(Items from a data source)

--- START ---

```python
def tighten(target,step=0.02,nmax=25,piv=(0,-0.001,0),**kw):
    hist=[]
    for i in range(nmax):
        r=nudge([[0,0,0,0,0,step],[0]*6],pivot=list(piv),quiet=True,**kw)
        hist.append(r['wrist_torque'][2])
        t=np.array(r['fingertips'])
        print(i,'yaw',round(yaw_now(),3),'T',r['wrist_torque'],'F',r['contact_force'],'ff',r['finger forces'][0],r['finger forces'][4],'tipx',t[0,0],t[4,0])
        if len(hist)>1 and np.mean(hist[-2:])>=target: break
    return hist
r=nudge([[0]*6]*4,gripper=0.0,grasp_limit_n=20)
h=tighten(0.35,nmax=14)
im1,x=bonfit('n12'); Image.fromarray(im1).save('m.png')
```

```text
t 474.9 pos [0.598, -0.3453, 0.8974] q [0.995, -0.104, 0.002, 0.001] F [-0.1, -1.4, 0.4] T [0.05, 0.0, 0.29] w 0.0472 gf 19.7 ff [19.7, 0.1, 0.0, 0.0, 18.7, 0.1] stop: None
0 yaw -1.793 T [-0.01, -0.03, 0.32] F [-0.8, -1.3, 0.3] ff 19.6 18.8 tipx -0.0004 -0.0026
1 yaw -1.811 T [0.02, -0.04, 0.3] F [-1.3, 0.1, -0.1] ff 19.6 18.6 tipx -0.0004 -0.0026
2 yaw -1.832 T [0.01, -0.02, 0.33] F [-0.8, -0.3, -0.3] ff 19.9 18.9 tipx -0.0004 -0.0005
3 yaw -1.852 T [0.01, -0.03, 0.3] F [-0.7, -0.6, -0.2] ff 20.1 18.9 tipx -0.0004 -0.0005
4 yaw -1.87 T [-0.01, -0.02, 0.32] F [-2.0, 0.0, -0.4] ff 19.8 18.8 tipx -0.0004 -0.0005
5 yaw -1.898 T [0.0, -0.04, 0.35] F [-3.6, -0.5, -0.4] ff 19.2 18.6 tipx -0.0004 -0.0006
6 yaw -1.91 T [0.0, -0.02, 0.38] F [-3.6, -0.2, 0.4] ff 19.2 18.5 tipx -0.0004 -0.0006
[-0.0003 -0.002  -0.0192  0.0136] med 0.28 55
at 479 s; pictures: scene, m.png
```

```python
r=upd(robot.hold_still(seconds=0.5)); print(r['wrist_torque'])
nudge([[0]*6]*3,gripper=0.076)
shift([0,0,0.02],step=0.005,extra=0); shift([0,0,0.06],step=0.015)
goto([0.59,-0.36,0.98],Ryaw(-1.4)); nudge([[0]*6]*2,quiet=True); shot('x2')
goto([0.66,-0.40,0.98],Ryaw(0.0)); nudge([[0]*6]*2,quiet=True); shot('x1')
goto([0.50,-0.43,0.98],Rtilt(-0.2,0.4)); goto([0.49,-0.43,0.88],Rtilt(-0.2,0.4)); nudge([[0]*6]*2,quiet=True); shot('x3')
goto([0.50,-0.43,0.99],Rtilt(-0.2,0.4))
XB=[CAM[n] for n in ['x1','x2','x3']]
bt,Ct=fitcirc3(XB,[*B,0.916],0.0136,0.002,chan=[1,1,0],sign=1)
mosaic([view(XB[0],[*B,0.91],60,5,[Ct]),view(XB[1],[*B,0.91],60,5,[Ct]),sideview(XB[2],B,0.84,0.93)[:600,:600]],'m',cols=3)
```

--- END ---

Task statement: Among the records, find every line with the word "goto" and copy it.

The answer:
goto([0.59,-0.36,0.98],Ryaw(-1.4)); nudge([[0]*6]*2,quiet=True); shot('x2')
goto([0.66,-0.40,0.98],Ryaw(0.0)); nudge([[0]*6]*2,quiet=True); shot('x1')
goto([0.50,-0.43,0.98],Rtilt(-0.2,0.4)); goto([0.49,-0.43,0.88],Rtilt(-0.2,0.4)); nudge([[0]*6]*2,quiet=True); shot('x3')
goto([0.50,-0.43,0.99],Rtilt(-0.2,0.4))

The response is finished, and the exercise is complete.